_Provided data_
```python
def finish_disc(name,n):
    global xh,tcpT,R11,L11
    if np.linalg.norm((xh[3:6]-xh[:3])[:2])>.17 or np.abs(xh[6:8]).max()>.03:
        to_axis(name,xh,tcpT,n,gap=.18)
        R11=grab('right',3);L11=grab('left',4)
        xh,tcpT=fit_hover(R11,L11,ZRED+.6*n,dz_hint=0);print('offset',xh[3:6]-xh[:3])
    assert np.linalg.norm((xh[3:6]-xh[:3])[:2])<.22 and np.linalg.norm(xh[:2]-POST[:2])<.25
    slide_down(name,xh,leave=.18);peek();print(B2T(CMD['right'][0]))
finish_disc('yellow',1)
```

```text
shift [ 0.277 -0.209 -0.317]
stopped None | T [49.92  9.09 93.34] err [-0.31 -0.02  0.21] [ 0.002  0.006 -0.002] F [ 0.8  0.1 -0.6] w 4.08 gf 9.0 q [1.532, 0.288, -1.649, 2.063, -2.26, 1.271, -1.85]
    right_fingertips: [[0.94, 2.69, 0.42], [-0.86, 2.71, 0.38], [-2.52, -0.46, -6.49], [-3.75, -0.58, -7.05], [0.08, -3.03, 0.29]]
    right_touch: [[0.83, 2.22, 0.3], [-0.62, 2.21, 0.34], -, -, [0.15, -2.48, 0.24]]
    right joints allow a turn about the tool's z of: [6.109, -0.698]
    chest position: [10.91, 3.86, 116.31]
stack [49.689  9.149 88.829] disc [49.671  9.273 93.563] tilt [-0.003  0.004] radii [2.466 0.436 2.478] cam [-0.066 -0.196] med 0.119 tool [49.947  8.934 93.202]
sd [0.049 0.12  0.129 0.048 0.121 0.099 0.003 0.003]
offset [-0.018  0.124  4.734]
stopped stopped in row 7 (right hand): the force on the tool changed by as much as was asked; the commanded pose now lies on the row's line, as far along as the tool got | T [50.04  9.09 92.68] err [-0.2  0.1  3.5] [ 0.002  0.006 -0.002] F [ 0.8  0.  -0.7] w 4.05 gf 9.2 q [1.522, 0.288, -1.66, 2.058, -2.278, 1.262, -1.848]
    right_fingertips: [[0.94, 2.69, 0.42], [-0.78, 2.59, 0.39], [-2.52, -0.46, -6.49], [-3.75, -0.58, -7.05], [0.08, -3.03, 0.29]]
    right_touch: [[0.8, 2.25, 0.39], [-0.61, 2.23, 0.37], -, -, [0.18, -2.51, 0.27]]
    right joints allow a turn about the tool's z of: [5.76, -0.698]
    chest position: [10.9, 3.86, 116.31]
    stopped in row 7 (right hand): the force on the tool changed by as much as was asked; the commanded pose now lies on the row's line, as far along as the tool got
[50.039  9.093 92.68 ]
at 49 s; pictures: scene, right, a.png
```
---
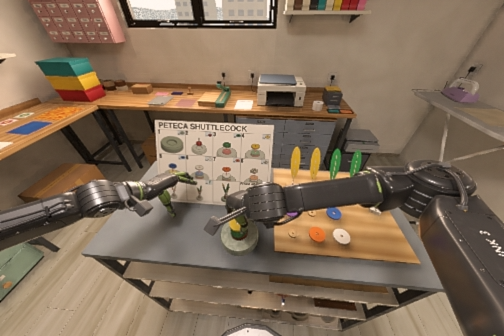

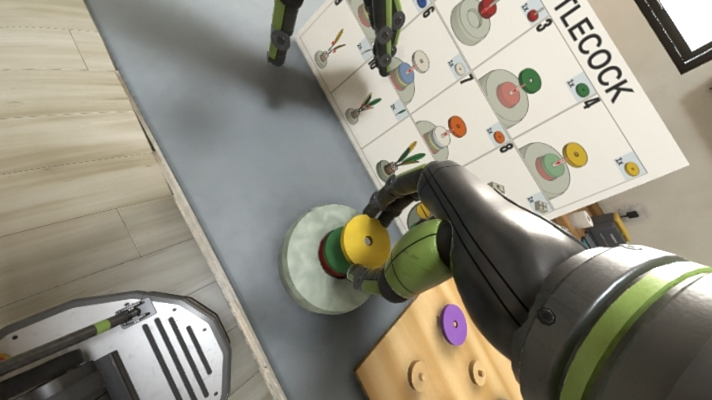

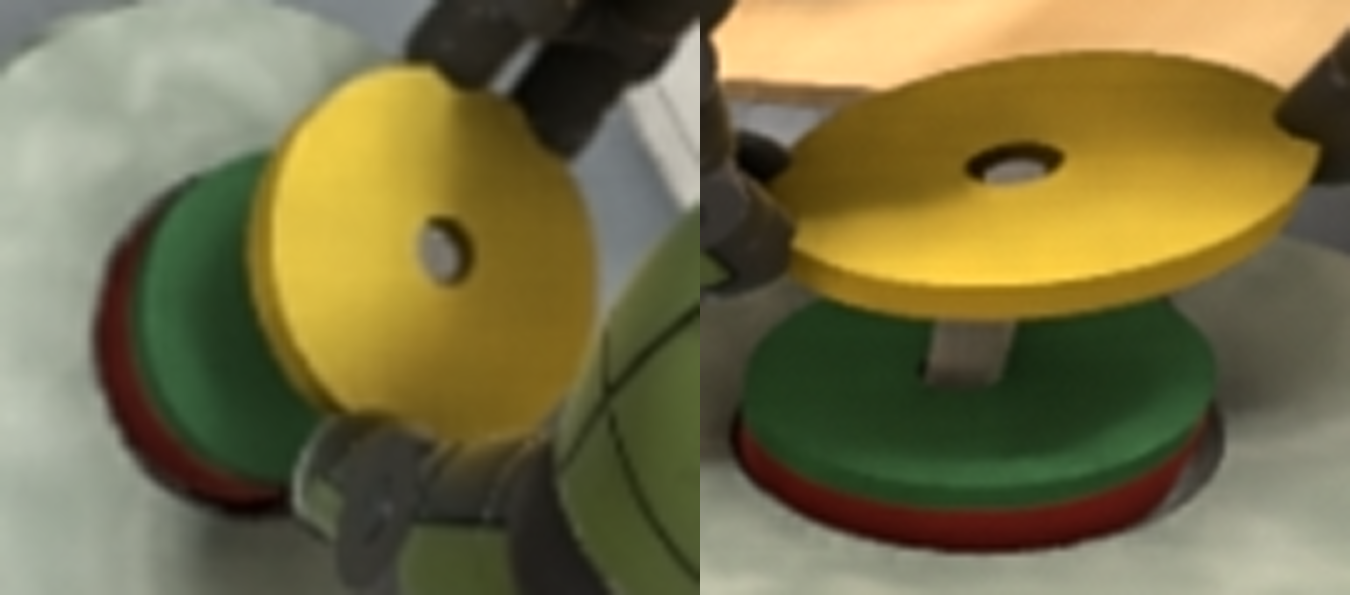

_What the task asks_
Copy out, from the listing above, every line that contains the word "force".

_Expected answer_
stopped stopped in row 7 (right hand): the force on the tool changed by as much as was asked; the commanded pose now lies on the row's line, as far along as the tool got | T [50.04  9.09 92.68] err [-0.2  0.1  3.5] [ 0.002  0.006 -0.002] F [ 0.8  0.  -0.7] w 4.05 gf 9.2 q [1.522, 0.288, -1.66, 2.058, -2.278, 1.262, -1.848]
    stopped in row 7 (right hand): the force on the tool changed by as much as was asked; the commanded pose now lies on the row's line, as far along as the tool got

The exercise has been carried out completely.